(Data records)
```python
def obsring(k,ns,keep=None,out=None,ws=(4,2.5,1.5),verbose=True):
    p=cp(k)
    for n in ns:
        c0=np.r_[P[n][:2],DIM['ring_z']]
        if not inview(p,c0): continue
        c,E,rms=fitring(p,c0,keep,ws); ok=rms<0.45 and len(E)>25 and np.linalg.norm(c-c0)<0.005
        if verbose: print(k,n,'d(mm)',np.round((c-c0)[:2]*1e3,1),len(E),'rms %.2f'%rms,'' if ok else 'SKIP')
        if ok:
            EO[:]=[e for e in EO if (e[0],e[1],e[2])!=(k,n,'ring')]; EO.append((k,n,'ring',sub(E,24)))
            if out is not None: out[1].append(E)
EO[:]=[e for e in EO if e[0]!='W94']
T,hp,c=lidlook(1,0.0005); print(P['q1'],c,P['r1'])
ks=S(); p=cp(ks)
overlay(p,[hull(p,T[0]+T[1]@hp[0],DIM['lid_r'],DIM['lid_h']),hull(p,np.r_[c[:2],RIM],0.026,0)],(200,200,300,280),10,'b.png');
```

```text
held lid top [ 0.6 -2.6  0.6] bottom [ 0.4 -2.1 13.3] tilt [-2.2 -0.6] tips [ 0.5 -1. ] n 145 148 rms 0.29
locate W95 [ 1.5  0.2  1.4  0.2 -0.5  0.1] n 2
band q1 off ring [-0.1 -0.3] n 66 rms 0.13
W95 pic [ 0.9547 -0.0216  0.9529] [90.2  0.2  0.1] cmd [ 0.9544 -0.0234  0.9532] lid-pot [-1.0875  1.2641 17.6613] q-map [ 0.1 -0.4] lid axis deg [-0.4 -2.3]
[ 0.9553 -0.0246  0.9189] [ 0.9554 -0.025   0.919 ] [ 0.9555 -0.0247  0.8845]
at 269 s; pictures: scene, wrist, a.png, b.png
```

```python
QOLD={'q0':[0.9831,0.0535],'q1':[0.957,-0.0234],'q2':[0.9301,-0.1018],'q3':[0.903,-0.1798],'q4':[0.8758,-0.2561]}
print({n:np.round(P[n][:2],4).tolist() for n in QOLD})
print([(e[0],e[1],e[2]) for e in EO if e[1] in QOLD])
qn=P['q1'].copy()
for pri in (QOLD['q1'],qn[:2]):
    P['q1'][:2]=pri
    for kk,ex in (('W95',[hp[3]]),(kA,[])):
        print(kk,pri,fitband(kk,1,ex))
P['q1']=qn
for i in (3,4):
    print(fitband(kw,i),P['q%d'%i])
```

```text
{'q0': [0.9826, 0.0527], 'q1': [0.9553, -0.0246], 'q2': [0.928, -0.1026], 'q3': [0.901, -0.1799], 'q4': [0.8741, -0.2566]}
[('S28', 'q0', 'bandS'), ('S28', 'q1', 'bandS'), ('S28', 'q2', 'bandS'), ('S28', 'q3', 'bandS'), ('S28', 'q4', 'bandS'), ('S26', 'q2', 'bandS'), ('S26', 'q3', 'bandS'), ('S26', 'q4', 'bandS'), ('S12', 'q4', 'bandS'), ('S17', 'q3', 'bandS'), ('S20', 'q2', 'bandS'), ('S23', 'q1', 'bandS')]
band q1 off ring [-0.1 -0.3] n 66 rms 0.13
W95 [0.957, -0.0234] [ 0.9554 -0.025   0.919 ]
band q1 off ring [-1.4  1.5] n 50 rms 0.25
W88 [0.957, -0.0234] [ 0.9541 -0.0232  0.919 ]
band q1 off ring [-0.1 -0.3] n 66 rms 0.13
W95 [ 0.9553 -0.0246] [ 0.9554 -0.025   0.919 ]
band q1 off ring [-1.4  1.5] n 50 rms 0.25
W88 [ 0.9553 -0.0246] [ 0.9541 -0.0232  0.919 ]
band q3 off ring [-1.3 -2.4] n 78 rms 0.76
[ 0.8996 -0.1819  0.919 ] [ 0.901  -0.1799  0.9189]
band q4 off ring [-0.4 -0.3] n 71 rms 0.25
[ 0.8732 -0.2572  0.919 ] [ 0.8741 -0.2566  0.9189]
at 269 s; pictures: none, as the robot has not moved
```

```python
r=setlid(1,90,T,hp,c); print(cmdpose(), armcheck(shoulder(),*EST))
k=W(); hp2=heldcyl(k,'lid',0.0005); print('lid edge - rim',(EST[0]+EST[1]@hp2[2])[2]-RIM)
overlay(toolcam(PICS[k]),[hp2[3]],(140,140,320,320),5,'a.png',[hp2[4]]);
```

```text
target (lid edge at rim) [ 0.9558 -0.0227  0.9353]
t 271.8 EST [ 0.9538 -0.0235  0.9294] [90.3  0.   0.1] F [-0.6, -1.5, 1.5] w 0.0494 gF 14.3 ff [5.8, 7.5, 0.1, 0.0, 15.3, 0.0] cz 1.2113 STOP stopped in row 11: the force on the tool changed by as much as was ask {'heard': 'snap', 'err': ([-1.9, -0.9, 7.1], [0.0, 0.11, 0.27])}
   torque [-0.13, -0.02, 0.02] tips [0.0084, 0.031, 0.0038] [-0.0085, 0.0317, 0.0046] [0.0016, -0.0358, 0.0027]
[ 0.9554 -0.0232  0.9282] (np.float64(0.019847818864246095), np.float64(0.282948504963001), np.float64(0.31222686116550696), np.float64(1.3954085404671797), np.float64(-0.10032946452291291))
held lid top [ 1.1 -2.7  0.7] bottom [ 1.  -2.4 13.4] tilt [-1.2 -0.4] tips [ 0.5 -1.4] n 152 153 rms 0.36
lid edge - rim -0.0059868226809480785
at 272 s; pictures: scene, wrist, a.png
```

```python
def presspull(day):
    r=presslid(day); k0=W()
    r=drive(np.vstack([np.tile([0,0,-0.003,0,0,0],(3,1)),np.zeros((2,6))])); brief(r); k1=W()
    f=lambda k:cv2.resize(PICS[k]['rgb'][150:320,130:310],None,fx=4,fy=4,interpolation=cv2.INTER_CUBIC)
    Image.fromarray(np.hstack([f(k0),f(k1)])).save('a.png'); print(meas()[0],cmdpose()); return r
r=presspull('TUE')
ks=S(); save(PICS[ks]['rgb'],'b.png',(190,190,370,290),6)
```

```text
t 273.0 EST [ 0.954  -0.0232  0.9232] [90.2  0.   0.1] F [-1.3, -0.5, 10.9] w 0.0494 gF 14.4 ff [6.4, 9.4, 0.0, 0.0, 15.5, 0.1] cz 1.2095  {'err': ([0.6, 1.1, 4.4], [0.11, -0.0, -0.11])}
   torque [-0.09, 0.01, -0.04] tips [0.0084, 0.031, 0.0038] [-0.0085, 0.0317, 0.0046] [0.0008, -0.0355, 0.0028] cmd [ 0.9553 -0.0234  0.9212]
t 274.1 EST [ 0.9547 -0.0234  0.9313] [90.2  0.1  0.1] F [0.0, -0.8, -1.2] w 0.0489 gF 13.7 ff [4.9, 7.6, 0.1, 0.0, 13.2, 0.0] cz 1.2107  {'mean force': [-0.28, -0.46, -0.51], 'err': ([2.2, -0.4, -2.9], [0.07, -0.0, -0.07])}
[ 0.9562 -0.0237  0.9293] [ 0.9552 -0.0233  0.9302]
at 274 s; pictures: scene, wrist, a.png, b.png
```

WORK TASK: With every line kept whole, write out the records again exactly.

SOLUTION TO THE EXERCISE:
```python
def obsring(k,ns,keep=None,out=None,ws=(4,2.5,1.5),verbose=True):
    p=cp(k)
    for n in ns:
        c0=np.r_[P[n][:2],DIM['ring_z']]
        if not inview(p,c0): continue
        c,E,rms=fitring(p,c0,keep,ws); ok=rms<0.45 and len(E)>25 and np.linalg.norm(c-c0)<0.005
        if verbose: print(k,n,'d(mm)',np.round((c-c0)[:2]*1e3,1),len(E),'rms %.2f'%rms,'' if ok else 'SKIP')
        if ok:
            EO[:]=[e for e in EO if (e[0],e[1],e[2])!=(k,n,'ring')]; EO.append((k,n,'ring',sub(E,24)))
            if out is not None: out[1].append(E)
EO[:]=[e for e in EO if e[0]!='W94']
T,hp,c=lidlook(1,0.0005); print(P['q1'],c,P['r1'])
ks=S(); p=cp(ks)
overlay(p,[hull(p,T[0]+T[1]@hp[0],DIM['lid_r'],DIM['lid_h']),hull(p,np.r_[c[:2],RIM],0.026,0)],(200,200,300,280),10,'b.png');
```

```text
held lid top [ 0.6 -2.6  0.6] bottom [ 0.4 -2.1 13.3] tilt [-2.2 -0.6] tips [ 0.5 -1. ] n 145 148 rms 0.29
locate W95 [ 1.5  0.2  1.4  0.2 -0.5  0.1] n 2
band q1 off ring [-0.1 -0.3] n 66 rms 0.13
W95 pic [ 0.9547 -0.0216  0.9529] [90.2  0.2  0.1] cmd [ 0.9544 -0.0234  0.9532] lid-pot [-1.0875  1.2641 17.6613] q-map [ 0.1 -0.4] lid axis deg [-0.4 -2.3]
[ 0.9553 -0.0246  0.9189] [ 0.9554 -0.025   0.919 ] [ 0.9555 -0.0247  0.8845]
at 269 s; pictures: scene, wrist, a.png, b.png
```

```python
QOLD={'q0':[0.9831,0.0535],'q1':[0.957,-0.0234],'q2':[0.9301,-0.1018],'q3':[0.903,-0.1798],'q4':[0.8758,-0.2561]}
print({n:np.round(P[n][:2],4).tolist() for n in QOLD})
print([(e[0],e[1],e[2]) for e in EO if e[1] in QOLD])
qn=P['q1'].copy()
for pri in (QOLD['q1'],qn[:2]):
    P['q1'][:2]=pri
    for kk,ex in (('W95',[hp[3]]),(kA,[])):
        print(kk,pri,fitband(kk,1,ex))
P['q1']=qn
for i in (3,4):
    print(fitband(kw,i),P['q%d'%i])
```

```text
{'q0': [0.9826, 0.0527], 'q1': [0.9553, -0.0246], 'q2': [0.928, -0.1026], 'q3': [0.901, -0.1799], 'q4': [0.8741, -0.2566]}
[('S28', 'q0', 'bandS'), ('S28', 'q1', 'bandS'), ('S28', 'q2', 'bandS'), ('S28', 'q3', 'bandS'), ('S28', 'q4', 'bandS'), ('S26', 'q2', 'bandS'), ('S26', 'q3', 'bandS'), ('S26', 'q4', 'bandS'), ('S12', 'q4', 'bandS'), ('S17', 'q3', 'bandS'), ('S20', 'q2', 'bandS'), ('S23', 'q1', 'bandS')]
band q1 off ring [-0.1 -0.3] n 66 rms 0.13
W95 [0.957, -0.0234] [ 0.9554 -0.025   0.919 ]
band q1 off ring [-1.4  1.5] n 50 rms 0.25
W88 [0.957, -0.0234] [ 0.9541 -0.0232  0.919 ]
band q1 off ring [-0.1 -0.3] n 66 rms 0.13
W95 [ 0.9553 -0.0246] [ 0.9554 -0.025   0.919 ]
band q1 off ring [-1.4  1.5] n 50 rms 0.25
W88 [ 0.9553 -0.0246] [ 0.9541 -0.0232  0.919 ]
band q3 off ring [-1.3 -2.4] n 78 rms 0.76
[ 0.8996 -0.1819  0.919 ] [ 0.901  -0.1799  0.9189]
band q4 off ring [-0.4 -0.3] n 71 rms 0.25
[ 0.8732 -0.2572  0.919 ] [ 0.8741 -0.2566  0.9189]
at 269 s; pictures: none, as the robot has not moved
```

```python
r=setlid(1,90,T,hp,c); print(cmdpose(), armcheck(shoulder(),*EST))
k=W(); hp2=heldcyl(k,'lid',0.0005); print('lid edge - rim',(EST[0]+EST[1]@hp2[2])[2]-RIM)
overlay(toolcam(PICS[k]),[hp2[3]],(140,140,320,320),5,'a.png',[hp2[4]]);
```

```text
target (lid edge at rim) [ 0.9558 -0.0227  0.9353]
t 271.8 EST [ 0.9538 -0.0235  0.9294] [90.3  0.   0.1] F [-0.6, -1.5, 1.5] w 0.0494 gF 14.3 ff [5.8, 7.5, 0.1, 0.0, 15.3, 0.0] cz 1.2113 STOP stopped in row 11: the force on the tool changed by as much as was ask {'heard': 'snap', 'err': ([-1.9, -0.9, 7.1], [0.0, 0.11, 0.27])}
   torque [-0.13, -0.02, 0.02] tips [0.0084, 0.031, 0.0038] [-0.0085, 0.0317, 0.0046] [0.0016, -0.0358, 0.0027]
[ 0.9554 -0.0232  0.9282] (np.float64(0.019847818864246095), np.float64(0.282948504963001), np.float64(0.31222686116550696), np.float64(1.3954085404671797), np.float64(-0.10032946452291291))
held lid top [ 1.1 -2.7  0.7] bottom [ 1.  -2.4 13.4] tilt [-1.2 -0.4] tips [ 0.5 -1.4] n 152 153 rms 0.36
lid edge - rim -0.0059868226809480785
at 272 s; pictures: scene, wrist, a.png
```

```python
def presspull(day):
    r=presslid(day); k0=W()
    r=drive(np.vstack([np.tile([0,0,-0.003,0,0,0],(3,1)),np.zeros((2,6))])); brief(r); k1=W()
    f=lambda k:cv2.resize(PICS[k]['rgb'][150:320,130:310],None,fx=4,fy=4,interpolation=cv2.INTER_CUBIC)
    Image.fromarray(np.hstack([f(k0),f(k1)])).save('a.png'); print(meas()[0],cmdpose()); return r
r=presspull('TUE')
ks=S(); save(PICS[ks]['rgb'],'b.png',(190,190,370,290),6)
```

```text
t 273.0 EST [ 0.954  -0.0232  0.9232] [90.2  0.   0.1] F [-1.3, -0.5, 10.9] w 0.0494 gF 14.4 ff [6.4, 9.4, 0.0, 0.0, 15.5, 0.1] cz 1.2095  {'err': ([0.6, 1.1, 4.4], [0.11, -0.0, -0.11])}
   torque [-0.09, 0.01, -0.04] tips [0.0084, 0.031, 0.0038] [-0.0085, 0.0317, 0.0046] [0.0008, -0.0355, 0.0028] cmd [ 0.9553 -0.0234  0.9212]
t 274.1 EST [ 0.9547 -0.0234  0.9313] [90.2  0.1  0.1] F [0.0, -0.8, -1.2] w 0.0489 gF 13.7 ff [4.9, 7.6, 0.1, 0.0, 13.2, 0.0] cz 1.2107  {'mean force': [-0.28, -0.46, -0.51], 'err': ([2.2, -0.4, -2.9], [0.07, -0.0, -0.07])}
[ 0.9562 -0.0237  0.9293] [ 0.9552 -0.0233  0.9302]
at 274 s; pictures: scene, wrist, a.png, b.png
```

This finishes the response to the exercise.